Work From Home Trends Across Canada
Another interesting read in a very different direction is this recent brief from Tammy Schirle for the C.D. Howe Institute: Settling into a New Normal? Working from Home across Canada.
It breaks down current trends with some great data. Schirle finds that employees working from home (WFH) at least part of the week has stabilized at around 26%, well down from its pandemic peak but significantly above pre-pandemic trends.
Looking at regional variations, one interesting graph looks at WFH trends against average commute time. Unsurprisingly, there is a clear correlation with the length of commute.
WFH trends in different cities are also heavily impacted by their industry mix, with finance & insurance, professional, scientific and tech, information & cultural, and public administration sectors significantly more likely to have higher levels of WFH or hybrid arrangements.
One interesting takeaway is that large organizations are much more likely to offer WFH or hybrid arrangements. Schirle speculates that this “may, in part, reflect the industries these large employers are found in, but also the extent to which they would already have the human resource management practices in place that could facilitate managing employees working offsite”. I would be interested in more research on this front.

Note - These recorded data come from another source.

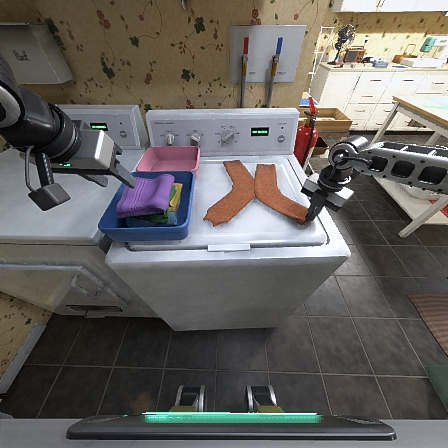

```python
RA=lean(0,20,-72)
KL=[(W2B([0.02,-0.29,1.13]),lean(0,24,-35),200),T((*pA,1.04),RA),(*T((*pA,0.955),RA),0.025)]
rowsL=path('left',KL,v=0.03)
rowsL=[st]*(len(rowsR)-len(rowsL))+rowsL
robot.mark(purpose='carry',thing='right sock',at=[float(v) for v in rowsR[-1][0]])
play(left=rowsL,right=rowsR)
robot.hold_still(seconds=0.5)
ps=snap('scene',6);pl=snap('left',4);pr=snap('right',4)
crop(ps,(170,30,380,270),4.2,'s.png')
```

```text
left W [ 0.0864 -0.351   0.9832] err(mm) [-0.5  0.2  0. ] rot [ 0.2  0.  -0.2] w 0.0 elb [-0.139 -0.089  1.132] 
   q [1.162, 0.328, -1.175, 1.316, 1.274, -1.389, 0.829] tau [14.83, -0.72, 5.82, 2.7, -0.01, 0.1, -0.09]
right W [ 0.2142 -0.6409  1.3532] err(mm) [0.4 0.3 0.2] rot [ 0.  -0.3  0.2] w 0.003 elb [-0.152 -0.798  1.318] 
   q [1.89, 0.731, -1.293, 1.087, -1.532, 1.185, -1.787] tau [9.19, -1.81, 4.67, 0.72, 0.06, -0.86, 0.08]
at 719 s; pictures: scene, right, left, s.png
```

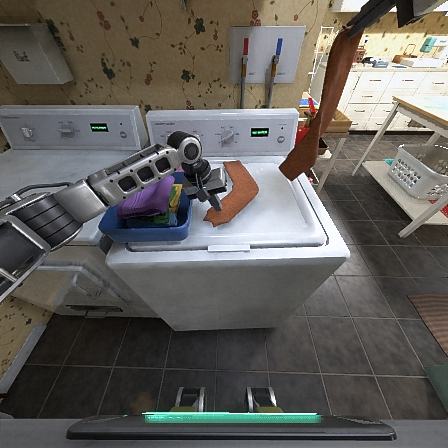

It strikes me that, given small organizations face challenges in accessing talent, facilitating their ability to attract workers who prioritize WFH would broaden their available talent pool, provided their industry lends itself to flexible arrangements.
Another interesting recent piece on WFH trends is by Nicholas Bloom in the IMF Finance & Development Magazine: Working From Home is Powering Productivity. Looking primarily at US data, Bloom highlights how WFH has had a positive impact on labour supply, noting that there are approximately 2 million more employees with a disability working in the US post-pandemic, and that “these increases in disability employment have occurred primarily in high-WFH occupations”.
On firm-level productivity, Bloom finds that “the impact of fully remote work is perhaps neutral, because firms tend to adopt it only when such work arrangements match the work activity”, but that “the huge power of labor market inclusion means that the aggregate macro impact is likely to be positive”. Overall Bloom concludes that “when it comes to working from home, the winners massively outweigh the losers. Firms, employees, and society in general have all reaped huge benefits. In my lifetime as an economist I have never seen a change that is so broadly beneficial.”